We have now arrived at the pier, and, as it says, it is free entry. The pier was owned by the Kingsman family from 1922 to 1971. It was very recently purchased by the Noble family, and there is a lot of money being spent on sprucing it up, and adding more attractions. There is quite a buzz to the place in summer. I would say its a successful sign of the English sea side re-inventing itself, and fighting back. I like piers, and wish them well.
This is a picture taken from about three quarters way out the pier, looking back towards the town. There is a mini crazy golf course in the front of the picture, and the helter skelter of the fair behind. There are usually folk fishing from off the end of the pier, and you can gaze out at the wind farm.
Its a modernised, traditional wooden walk way pier.
In this picture, we have come up the slight hill opposite the pier, gone under quite an elegant bridge, and crossed the esplanade to what I think is Pier Avenue. This is a short walk to a roundabout - its all restaurants and arcades. There is a large Wetherspoons pub on the corner of Pier Avenue, and the Esplanade which has a funny name - the "Moon and Fishes" I think. Its an attractive looking place on a good site.
This picture is of the roundabout at the end of Pier Avenue. Straight ahead in the main street with M&S, WH Smith (where we get our newspaper), Boots, a large 99p store, etc.
There is a modern multi jet fountain set into the mini square just in front of where people are sitting. The jets of water come on and off in a semi random pattern, sometimes a small stream of water, sometimes a tall column. These are a delight for most children who love to get soaked. Our grand daughter Chloe is fascinated by these - luckily her mum usually has a change of clothes with her.
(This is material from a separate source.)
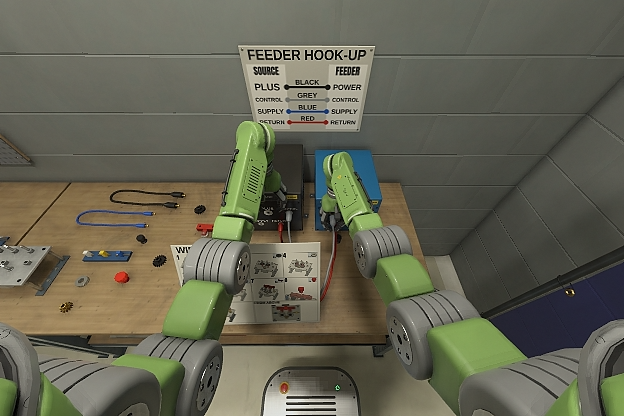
We usually wander up to WH Smiths to get our paper, and carry on and get a cup of tea at a cafe at the end of the main street - it is diagonally across another roundabout. We used to walk further on and go into a very cheap cafe that I considered recommending, but they served me a very stale tea cake, and we haven't been back since. Opposite this is a church hall where they sometimes serve tea and biscuits, etc. There are lots of cafes, and tearooms in Clacton. Probably the one that is as good as any is The Cup of Coffee - see under the link
Clacton Recommended Tea Room We usually have a lunch time snack in "The Pantry", 58c Rosemary Road. Quality is high, and prices not too bad. If you do go there, try upstairs where there is more comfort and lots of room.
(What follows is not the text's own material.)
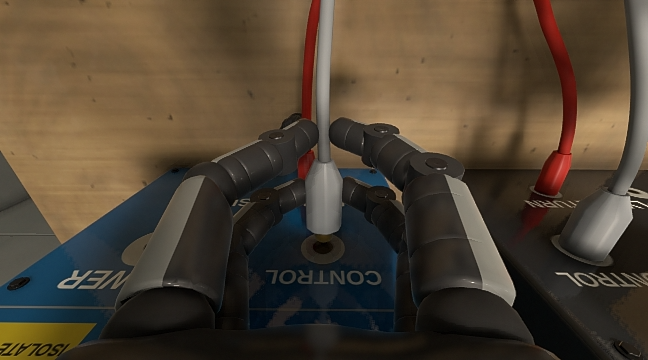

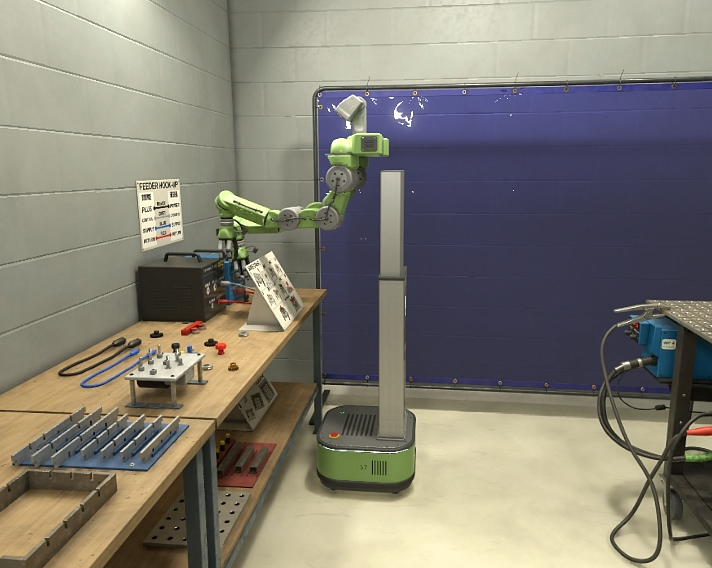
The town centre of Clacton is reasonably compact, with lots of roads radiating off mini roundabouts. There are lots of charity shops that we love to visit - I always have a list of books with me that I need to get to complete some series that I am reading. At the time of writing this (August 2011) I have read the first book of the Shetland Quartet by Ann Cleeves featuring DI Jimmy Perez, and have bought book four, but I need to get and read books two and three first. Happily most charity shops now have their books arranged alphabetically, and so it doesn't take too long to look for what I am after as I go from one shop to the next.
There is a small covered market up one of the side streets, and generally a good collection of varied shops. There are some empty shops, but not as many as in some places. Clacton is in a bit of a economically depressed area, so prices are keen.
Having "done" the pier and the town centre, we have now crossed the esplanade again and are walking back towards the car through one of a series of landscaped cliff top gardens. These are usually quiet and sheltered.
If its not too hot, if there is time, and and we are feeling energetic we will probably dump any shopping (in trusty bag) in the car, and walk along the lower esplanade to Jaywick where the award of a well earned ice cream awaits.
Clacton is not as nice as Southwold which is further up the coast and into Suffolk, but Southwold is just a little too far for a day trip other than on special occasions. Clacton is as it is, and we like it - both in summer and in winter.